Let $a$ be a real number. If $a$ is positive, then $-a$ is negative. Conversely, if $a$ is negative, then $-a$ is positive.

Question

Let $a$ be a real number. If $a$ is positive, then $-a$ is negative. Conversely, if $a$ is negative, then $-a$ is positive.

Having a hard time with intuition and the obvious answer getting in the way of my thought process. We are supposed to "verify" the statement above, given Axiom II -- the order axioms.

Since $a\in\mathbb{R}^{+}$, then $-(-a)$ is positive for all $a\in\mathbb{R}^{+}$.
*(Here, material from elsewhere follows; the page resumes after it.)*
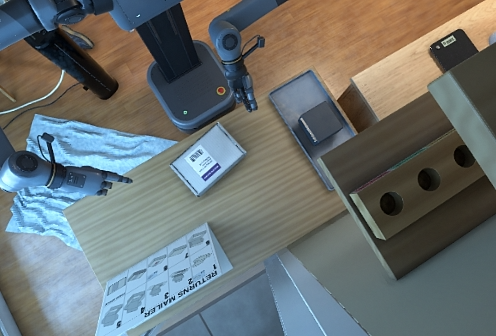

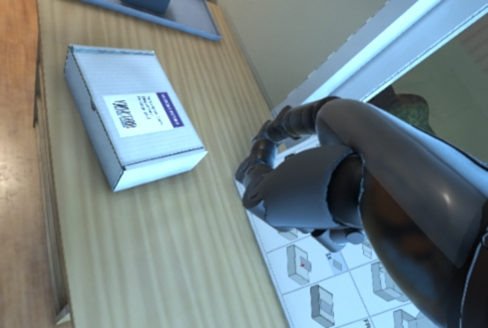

Something about $\mathbb{R}^{+}$ is confusing me.

Answer 1

1. By definition, if $a$ is positive then $a>0$.
2. By the order axioms, we have that $a+(-a)>0+(-a)$
3. This simplifies to $0>-a$ (by definition of additive inverse and additive identity)
4. Therefore $-a<0$ and by definition $-a$ is negative.

Answer 2

According to the order axioms, if $a > b$ then $c + a > c + b$.

Thus if $a > 0$ then $-a + a > -a + 0$, i.e., $0 > -a$, i.e., $-a < 0$.

Conversely, if $a < 0$ then $-a + a < -a + 0$, i.e., $0 < -a$, i.e., $-a > 0$.